Fish behavioural responses to two concentrations (low: 1.8μg litre ^-1; high: 9108μg litre ^-1) of dissolved oxzazpam

compared to control treatment (08μg litre ^-1). (a) Activity, measured as level of swimming over 10 minutes (b) Boldness, measured as willingness to enter a new area during trial time (900s) (c) Sociability, measured as amount of time (seconds) spent close to another group. The error bars show standard error, and statistically significant differences between pre- and post-treatment is given by * (*p<0.05 or **p<0.001)  

[Brodin et al (2013) Science 338:814]

This study is no doubt an important one – the pollution of our freshwater systems is of major concern in the face of an increasing human population and potential future water shortages due to climate change. The study screened Swedish stream surface waters and found concentrations of oxazepam, a common anxiolytic drug, in both treated waters and in a mid-sized stream into which treated water flows. The fact that there are pharmaceutical products in these systems and that these are affecting the organisms in them can have major consequences in the potential usability of that water. No one wants to use water with psychiatric drugs still present in it! This also has major consequences for how we treat waste water, especially since these anxiolytic drugs remain biochemically active and do not decompose naturally, and thus continue to produce effects if taken into the body. The fact that these concentrations are comparable to those found in European and American waters should be cause for concern. The high demand for water in First World countries will no doubt spill over to the already water stressed Third World, with potential humanitarian issues. Pharmaceutical companies need to be made aware of this pollution, and incentives need to be devised to manufacture drugs with some foresight into where they will end up at the end of the chain. 

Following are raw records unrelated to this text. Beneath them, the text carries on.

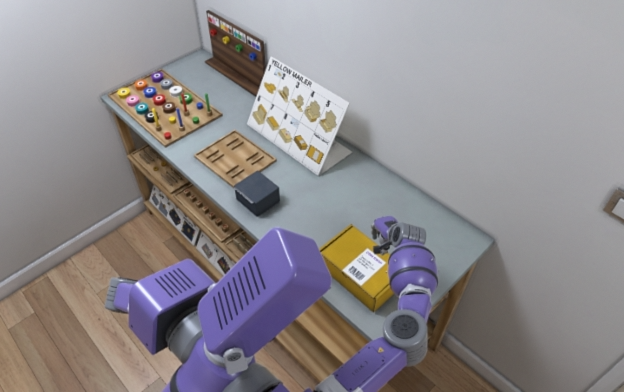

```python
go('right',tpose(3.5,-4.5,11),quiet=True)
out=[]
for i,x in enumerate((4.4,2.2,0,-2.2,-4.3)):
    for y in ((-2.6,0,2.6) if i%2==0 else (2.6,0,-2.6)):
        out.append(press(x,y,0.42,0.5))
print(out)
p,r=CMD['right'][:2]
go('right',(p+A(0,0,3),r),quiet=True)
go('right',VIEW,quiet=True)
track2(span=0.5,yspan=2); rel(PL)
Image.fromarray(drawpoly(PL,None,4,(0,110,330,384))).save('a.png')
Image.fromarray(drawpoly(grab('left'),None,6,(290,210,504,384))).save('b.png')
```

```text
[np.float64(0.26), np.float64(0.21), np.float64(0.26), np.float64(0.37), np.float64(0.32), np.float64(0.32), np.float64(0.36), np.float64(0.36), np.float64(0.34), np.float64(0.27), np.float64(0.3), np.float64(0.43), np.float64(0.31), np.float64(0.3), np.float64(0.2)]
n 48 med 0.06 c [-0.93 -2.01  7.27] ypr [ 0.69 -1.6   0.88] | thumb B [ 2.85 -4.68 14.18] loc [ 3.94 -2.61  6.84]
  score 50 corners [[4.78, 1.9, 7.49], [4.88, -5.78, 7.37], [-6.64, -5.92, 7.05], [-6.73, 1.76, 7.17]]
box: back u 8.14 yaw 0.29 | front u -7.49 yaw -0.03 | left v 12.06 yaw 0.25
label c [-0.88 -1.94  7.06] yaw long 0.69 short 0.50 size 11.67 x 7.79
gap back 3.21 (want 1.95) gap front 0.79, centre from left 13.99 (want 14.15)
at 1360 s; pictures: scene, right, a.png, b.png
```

The strengths of this study include the neat and clean experimental design, as well as the utilisation of previously tried and tested techniques for quantifying behavioural change. However, the conclusions drawn by this study can be questioned - the concentrations of anxiolytic drugs the experimental fish were exposed were far higher than the concentrations reported out in the field. For example, the concentrations of oxazepam in Swedish streams were found to be 0.73 μg per litre in treated wastewater, and 0.58 μg per litre in a midsized stream receiving the input of treated water. Despite this, the experiment exposed fish to a “low” treatment concentration of 1.8 μg per litre, more than double that found in the wastewater effluent. The “high” exposure was at an impossible 910 μg per litre – of course the fish were going to show behavioural changes at such high dosages! There is no possible scenario where the concentrations of anxiolytic drugs will reach that level through wastewater input. 

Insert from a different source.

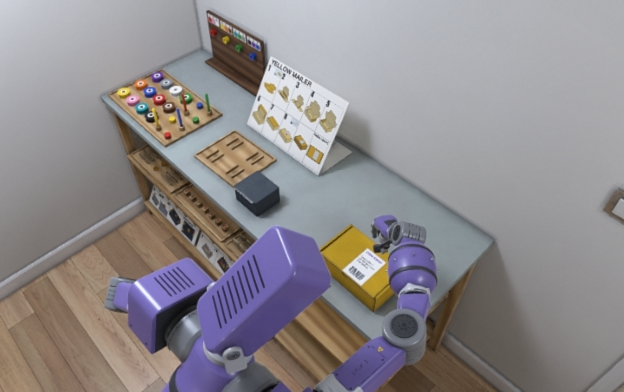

Despite the shortcomings, this study has implications for my work as an ecologist - there is now a new factor to be considered when observing behaviour and ecosystem interactions. There are currently no studies of this sort here in South Africa, and so we don’t know what the implications of this may be on our systems. There is also no indication of the effects of this type of pollution on marine systems, but as most water systems lead to the ocean and as a large number of wastewater systems empty into the global ocean there must be some evidence, we just haven’t looked for it yet. Does the bioaccumulation of pharmaceutical products, as well as mercury, impact top marine predators such as tuna and sharks, and should we thus be cautious of consuming such fish? We do know however that anxiolytic drugs are not the only pharmaceuticals entering our waterways – the impacts of one such drug, oxazepam, on behaviour of European perch should alarm us all the more when we consider that there is a cocktail of pharmaceutical products found in waters worldwide, and that these may have direct compounding effects on behaviour and ecosystem function. The presence of pharmaceutical products in our water can be predicted to increase as they become more available for the growing human population, and thus new protocols must be implemented to determine the full impact these toxins have on our environment and ourselves.